Official write specifications are only part of the performance picture. Most SSD makers implement an SLC cache buffer, which is a fast area of SLC-programmed flash that absorbs incoming data. Sustained write speeds can suffer tremendously once the workload spills outside of the SLC cache and into the "native" TLC or QLC flash. We hammer the SSDs with sequential writes for 15 minutes to measure both the size of the SLC buffer and performance after the buffer is saturated.

The E16 supports both TLC and QLC flash, and it’s rather obvious that Phison’s E16 features an SLC cache to help mitigate slow NAND direct-to-die write speed.

As you can see on our graphs, the E16 is faster than any other drive up until about the ~4-minute mark. Phison seems to have adopted an approach similar to Silicon Motion (ex. ADATA’s XPG SX8200 Pro), and, contrary to what WD believes, a large dynamic cache is best. This does have its trade-offs, though. While this approach achieves much higher peak speeds, it also results in much lower performance valleys.

In testing, our sample absorbed up to a massive 368GB of data at over 4.2 GB/s for one minute and 25 seconds before performance degraded to native direct-to-TLC write speeds of about 600MB/s. We were told the cache is up to 333GB in capacity, so our results were a bit better. But the low dip in the performance chart may be something Phison will tune as it continues to develop this beta firmware.

Overall, this means future SSDs will most likely have faster burst write performance for the best performance in consumer and prosumer applications. But it will come at the cost of decreased write performance when extraordinarily large transfers saturate the cache.

Iometer Latency Testing

Iometer is an advanced I/O measurement tool that is used to benchmark storage performance.

You might expect a big improvement in latency from the faster PCIe 4.0 interface, but that isn't the case. Though the improved interface will yield some benefit, we're still bound by the latency of the flash, NVMe protocol, driver stacks, and file system.

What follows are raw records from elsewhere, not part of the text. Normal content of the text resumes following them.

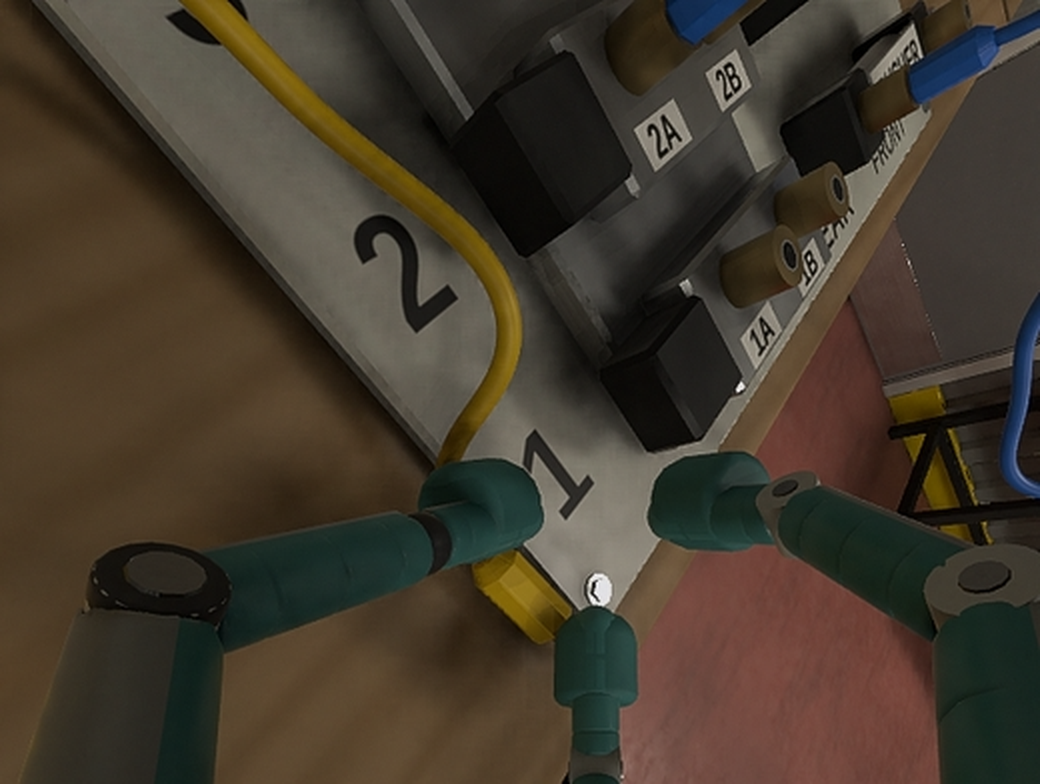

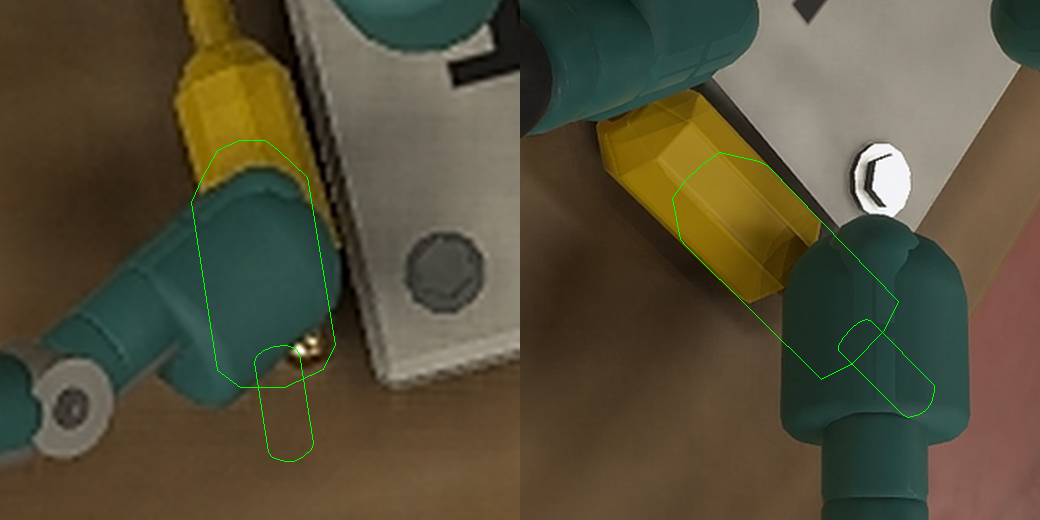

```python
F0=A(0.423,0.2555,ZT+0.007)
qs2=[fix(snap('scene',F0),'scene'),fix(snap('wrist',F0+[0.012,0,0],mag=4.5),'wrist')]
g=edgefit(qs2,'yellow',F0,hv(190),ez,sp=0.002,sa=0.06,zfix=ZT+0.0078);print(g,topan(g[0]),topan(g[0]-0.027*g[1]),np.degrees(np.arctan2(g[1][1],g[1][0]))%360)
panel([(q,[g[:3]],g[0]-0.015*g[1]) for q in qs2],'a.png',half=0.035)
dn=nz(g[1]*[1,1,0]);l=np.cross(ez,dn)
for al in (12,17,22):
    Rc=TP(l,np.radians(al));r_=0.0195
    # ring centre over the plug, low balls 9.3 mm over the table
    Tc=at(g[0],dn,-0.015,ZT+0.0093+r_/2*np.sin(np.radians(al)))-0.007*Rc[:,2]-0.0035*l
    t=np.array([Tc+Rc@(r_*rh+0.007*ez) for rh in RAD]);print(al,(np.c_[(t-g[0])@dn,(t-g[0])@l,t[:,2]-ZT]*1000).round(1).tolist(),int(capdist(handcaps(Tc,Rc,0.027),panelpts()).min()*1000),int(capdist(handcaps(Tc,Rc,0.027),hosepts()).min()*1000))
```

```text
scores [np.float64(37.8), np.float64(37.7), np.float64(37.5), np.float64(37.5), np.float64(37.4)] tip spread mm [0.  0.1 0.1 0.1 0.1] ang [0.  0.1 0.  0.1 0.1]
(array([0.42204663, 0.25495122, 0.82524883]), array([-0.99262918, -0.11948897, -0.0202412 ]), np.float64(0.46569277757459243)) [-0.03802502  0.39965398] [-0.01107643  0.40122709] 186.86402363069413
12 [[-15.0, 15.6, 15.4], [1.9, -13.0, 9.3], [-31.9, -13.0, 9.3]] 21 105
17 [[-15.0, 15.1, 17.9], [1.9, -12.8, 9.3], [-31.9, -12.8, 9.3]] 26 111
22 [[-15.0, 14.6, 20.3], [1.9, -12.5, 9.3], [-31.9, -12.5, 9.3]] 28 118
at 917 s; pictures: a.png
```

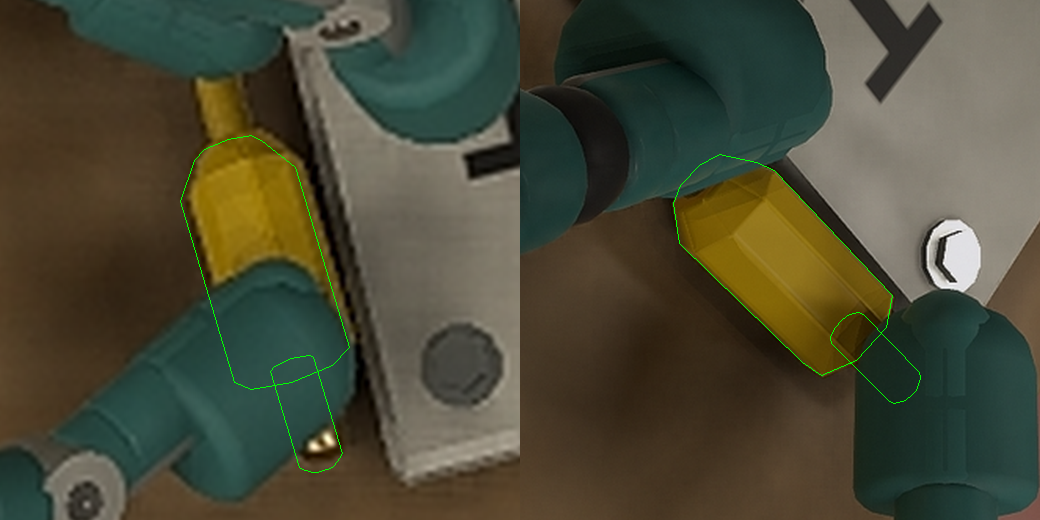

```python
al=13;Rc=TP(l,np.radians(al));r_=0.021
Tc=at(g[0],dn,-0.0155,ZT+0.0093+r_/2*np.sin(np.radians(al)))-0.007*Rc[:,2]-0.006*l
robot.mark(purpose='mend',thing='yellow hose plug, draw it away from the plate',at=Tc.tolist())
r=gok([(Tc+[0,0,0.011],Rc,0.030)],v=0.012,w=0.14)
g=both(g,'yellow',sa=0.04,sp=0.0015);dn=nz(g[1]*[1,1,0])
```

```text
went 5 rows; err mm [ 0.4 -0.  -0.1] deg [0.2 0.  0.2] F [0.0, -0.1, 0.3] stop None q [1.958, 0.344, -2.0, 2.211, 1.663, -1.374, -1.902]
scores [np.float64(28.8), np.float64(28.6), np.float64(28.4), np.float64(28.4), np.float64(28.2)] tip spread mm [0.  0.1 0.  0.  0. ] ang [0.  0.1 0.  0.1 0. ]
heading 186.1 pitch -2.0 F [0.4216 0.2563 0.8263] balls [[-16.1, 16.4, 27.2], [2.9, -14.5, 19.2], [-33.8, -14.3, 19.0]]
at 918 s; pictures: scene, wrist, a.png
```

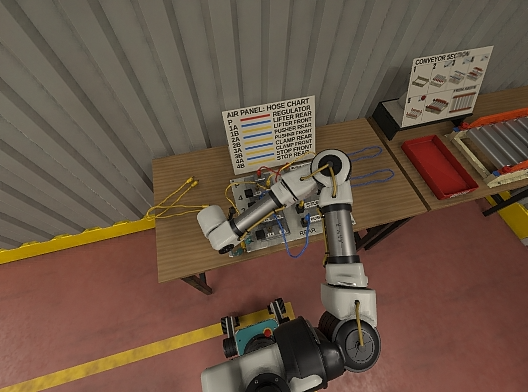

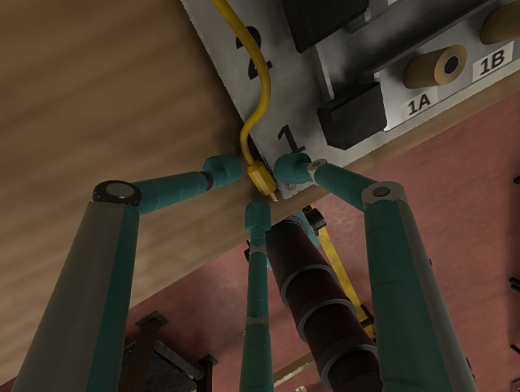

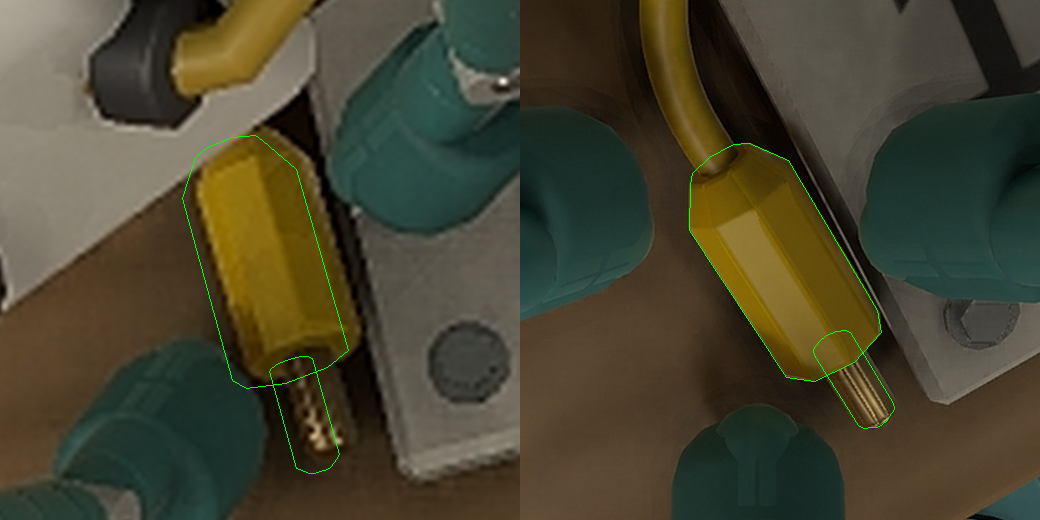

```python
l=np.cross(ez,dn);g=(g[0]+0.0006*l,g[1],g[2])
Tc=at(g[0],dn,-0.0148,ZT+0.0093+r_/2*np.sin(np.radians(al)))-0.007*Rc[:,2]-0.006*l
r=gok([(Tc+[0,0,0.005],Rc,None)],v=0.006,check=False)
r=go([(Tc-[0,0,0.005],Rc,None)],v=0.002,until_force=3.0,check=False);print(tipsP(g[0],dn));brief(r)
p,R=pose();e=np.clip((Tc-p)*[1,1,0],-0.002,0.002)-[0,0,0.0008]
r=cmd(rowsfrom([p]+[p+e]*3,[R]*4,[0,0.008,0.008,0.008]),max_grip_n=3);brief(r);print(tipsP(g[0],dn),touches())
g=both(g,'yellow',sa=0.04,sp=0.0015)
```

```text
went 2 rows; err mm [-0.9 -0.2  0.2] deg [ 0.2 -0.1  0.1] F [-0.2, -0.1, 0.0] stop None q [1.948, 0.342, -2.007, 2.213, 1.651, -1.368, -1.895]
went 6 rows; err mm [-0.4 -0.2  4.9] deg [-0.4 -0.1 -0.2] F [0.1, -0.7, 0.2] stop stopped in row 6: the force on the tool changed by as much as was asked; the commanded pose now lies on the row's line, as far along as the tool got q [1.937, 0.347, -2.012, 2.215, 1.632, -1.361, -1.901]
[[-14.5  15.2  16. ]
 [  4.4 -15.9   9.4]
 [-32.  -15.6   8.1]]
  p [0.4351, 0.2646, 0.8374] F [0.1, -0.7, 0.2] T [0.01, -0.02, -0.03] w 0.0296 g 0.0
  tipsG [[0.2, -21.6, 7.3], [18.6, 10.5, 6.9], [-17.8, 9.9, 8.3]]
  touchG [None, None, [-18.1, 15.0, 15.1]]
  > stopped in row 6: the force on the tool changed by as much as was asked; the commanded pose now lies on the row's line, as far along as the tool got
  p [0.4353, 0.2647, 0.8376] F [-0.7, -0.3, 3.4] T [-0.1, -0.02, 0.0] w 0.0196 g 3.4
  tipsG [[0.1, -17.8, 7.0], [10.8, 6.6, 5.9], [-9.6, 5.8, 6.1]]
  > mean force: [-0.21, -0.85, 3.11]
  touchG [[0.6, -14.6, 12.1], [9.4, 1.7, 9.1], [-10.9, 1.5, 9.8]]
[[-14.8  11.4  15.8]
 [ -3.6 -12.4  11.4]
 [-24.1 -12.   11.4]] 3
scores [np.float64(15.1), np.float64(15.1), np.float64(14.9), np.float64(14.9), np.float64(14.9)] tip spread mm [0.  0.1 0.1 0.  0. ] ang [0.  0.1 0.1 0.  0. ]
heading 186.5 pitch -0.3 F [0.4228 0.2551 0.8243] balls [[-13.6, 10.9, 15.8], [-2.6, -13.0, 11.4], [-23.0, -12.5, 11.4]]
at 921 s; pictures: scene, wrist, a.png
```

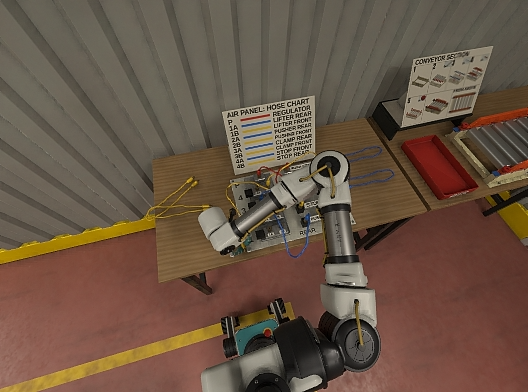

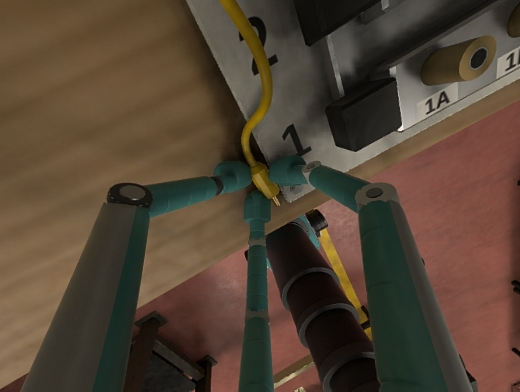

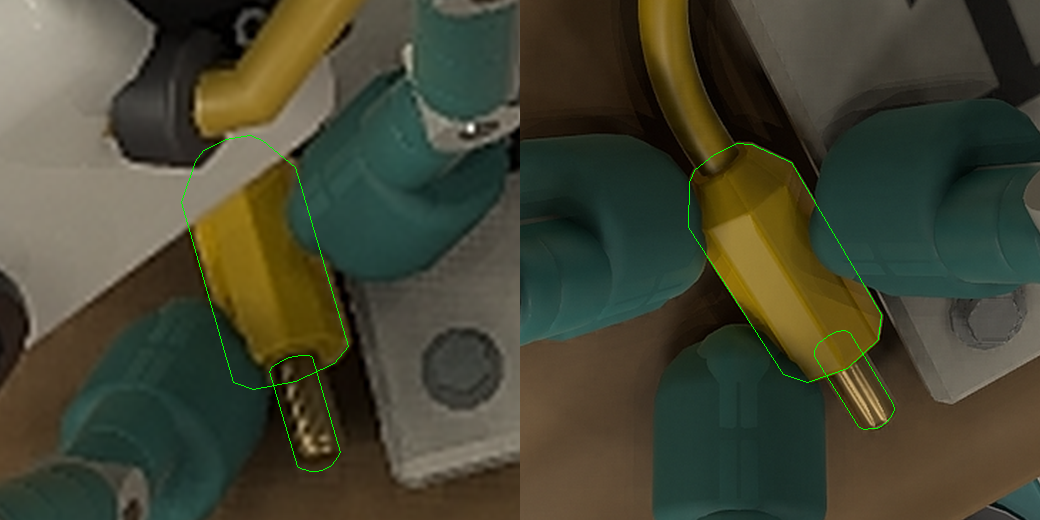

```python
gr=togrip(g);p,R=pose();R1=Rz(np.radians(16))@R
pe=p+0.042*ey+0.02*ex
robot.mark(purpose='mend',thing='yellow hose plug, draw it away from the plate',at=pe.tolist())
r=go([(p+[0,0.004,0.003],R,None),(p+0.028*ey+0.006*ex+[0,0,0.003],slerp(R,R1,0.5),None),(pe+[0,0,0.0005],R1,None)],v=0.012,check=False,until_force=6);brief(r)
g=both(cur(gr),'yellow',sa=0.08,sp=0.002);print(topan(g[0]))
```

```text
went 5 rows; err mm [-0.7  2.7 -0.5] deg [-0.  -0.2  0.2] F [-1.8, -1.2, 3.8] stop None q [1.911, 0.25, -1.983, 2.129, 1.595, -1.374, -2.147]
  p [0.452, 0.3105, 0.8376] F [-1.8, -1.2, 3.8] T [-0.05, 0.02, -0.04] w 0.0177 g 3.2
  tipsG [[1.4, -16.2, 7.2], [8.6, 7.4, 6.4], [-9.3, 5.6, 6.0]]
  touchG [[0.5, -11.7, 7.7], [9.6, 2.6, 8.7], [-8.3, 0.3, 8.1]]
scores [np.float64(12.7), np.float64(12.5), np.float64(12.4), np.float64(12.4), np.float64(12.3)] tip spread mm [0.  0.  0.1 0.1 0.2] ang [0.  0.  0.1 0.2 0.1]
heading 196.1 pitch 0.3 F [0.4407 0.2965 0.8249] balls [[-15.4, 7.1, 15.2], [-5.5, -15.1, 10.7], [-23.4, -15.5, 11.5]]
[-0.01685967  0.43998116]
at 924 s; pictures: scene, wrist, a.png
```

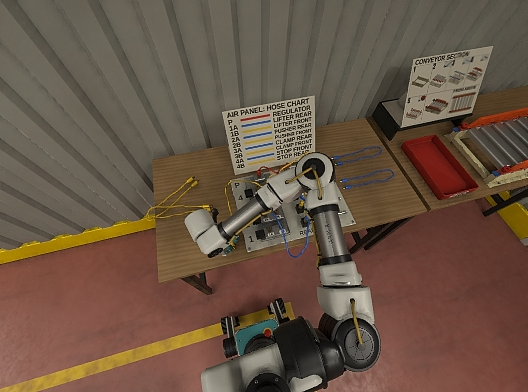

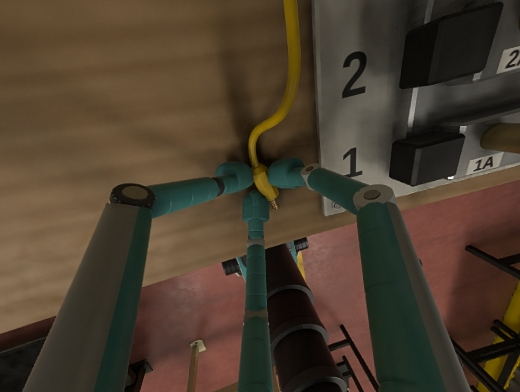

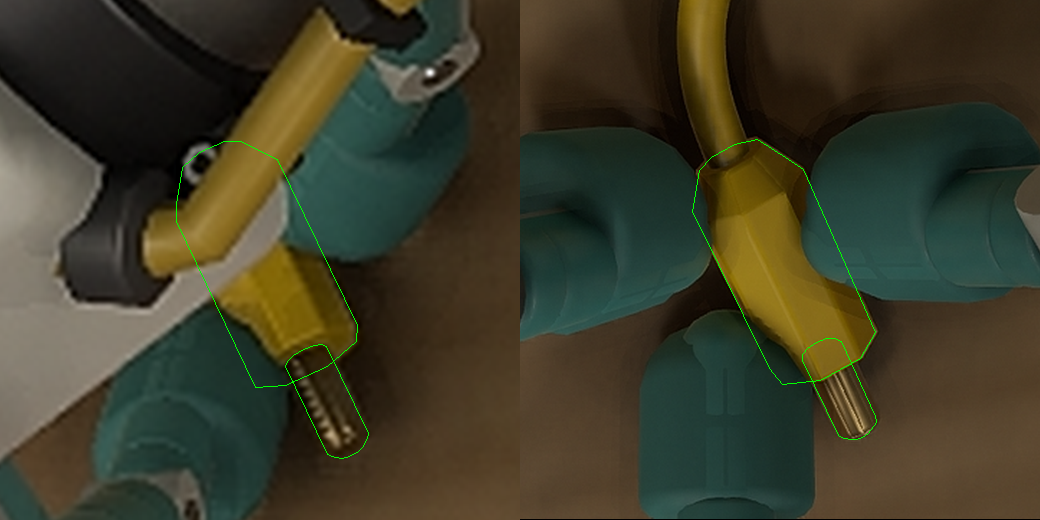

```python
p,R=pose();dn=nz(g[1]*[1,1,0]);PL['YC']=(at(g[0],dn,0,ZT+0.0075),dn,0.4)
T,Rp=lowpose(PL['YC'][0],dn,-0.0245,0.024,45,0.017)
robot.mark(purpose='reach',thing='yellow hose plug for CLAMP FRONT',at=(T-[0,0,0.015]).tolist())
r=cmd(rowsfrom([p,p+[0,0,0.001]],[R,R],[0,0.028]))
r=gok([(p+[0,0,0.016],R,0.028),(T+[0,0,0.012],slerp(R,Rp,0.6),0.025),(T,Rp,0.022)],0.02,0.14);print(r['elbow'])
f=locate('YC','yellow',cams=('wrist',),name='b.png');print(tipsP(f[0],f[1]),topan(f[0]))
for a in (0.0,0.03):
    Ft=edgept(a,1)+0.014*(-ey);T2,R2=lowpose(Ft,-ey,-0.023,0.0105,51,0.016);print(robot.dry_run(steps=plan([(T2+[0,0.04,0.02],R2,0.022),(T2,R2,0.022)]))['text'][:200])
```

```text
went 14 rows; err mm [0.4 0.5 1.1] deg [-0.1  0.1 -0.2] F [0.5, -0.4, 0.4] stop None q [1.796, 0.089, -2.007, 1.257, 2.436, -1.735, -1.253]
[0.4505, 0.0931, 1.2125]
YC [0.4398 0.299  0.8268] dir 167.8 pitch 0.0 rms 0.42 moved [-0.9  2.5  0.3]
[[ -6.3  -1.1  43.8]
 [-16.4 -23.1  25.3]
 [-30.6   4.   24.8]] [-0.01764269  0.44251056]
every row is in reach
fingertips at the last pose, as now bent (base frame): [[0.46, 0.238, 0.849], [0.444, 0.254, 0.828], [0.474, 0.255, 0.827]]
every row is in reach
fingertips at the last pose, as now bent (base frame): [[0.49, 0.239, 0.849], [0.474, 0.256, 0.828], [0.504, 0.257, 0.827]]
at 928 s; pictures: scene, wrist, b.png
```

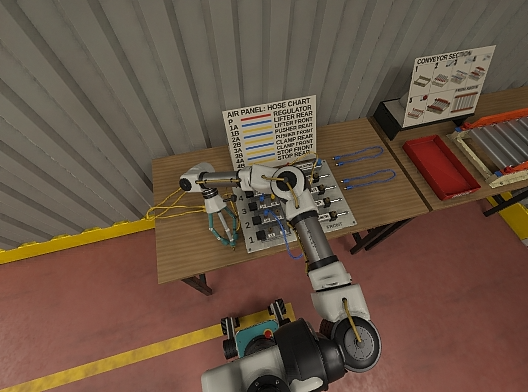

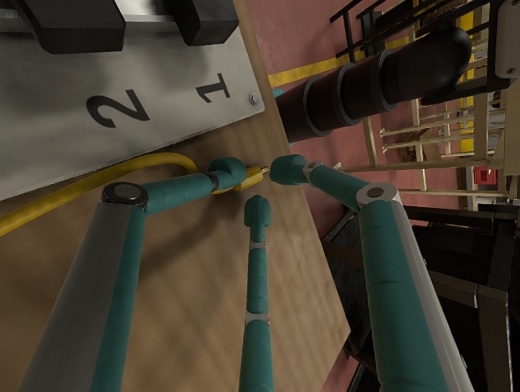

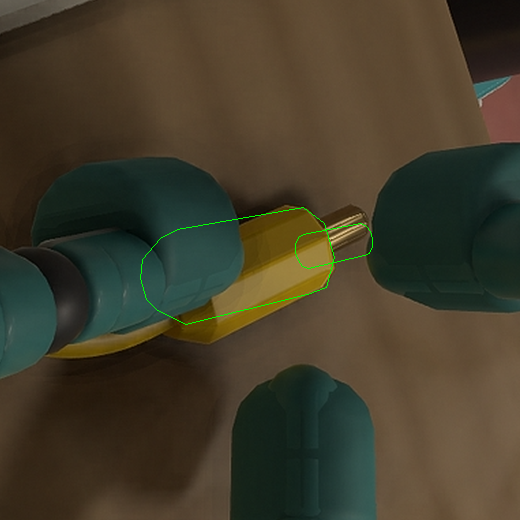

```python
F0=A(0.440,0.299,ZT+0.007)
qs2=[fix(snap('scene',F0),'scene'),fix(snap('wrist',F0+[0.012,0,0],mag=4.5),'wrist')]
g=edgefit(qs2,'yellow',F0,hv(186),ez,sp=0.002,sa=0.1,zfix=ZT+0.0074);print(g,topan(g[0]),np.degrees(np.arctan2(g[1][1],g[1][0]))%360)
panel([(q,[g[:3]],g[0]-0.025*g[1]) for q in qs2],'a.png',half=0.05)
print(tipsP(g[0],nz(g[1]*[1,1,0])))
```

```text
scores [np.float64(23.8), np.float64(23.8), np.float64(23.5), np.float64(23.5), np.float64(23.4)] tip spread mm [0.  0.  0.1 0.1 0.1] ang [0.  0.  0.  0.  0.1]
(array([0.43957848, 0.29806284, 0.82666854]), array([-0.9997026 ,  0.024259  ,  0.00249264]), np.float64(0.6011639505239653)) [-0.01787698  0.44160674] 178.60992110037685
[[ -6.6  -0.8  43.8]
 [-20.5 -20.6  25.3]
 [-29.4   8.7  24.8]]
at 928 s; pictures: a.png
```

In terms of latency, the E16 scores third place and is basically just like any other NAND-based SSD. It's fast, but not as fast as Intel’s Optane SSD 905P. Optane still reigns supreme here. With a response time of just 0.016ms, it is 4-5x faster than any NAND-based SSD.

Power Consumption

We use the Quarch HD Programmable Power Module to gain a deeper understanding of power characteristics. Idle power consumption is a very important aspect to consider, especially if you're looking for a new drive for your laptop. Some SSDs can consume watts of power at idle while better-suited ones sip just milliwatts. Average workload power consumption and max consumption are two other aspects of power consumption, but performance-per-watt is more important. A drive might consume more power during any given workload, but accomplishing a task faster allows the drive to drop into an idle state faster, which ultimately saves power.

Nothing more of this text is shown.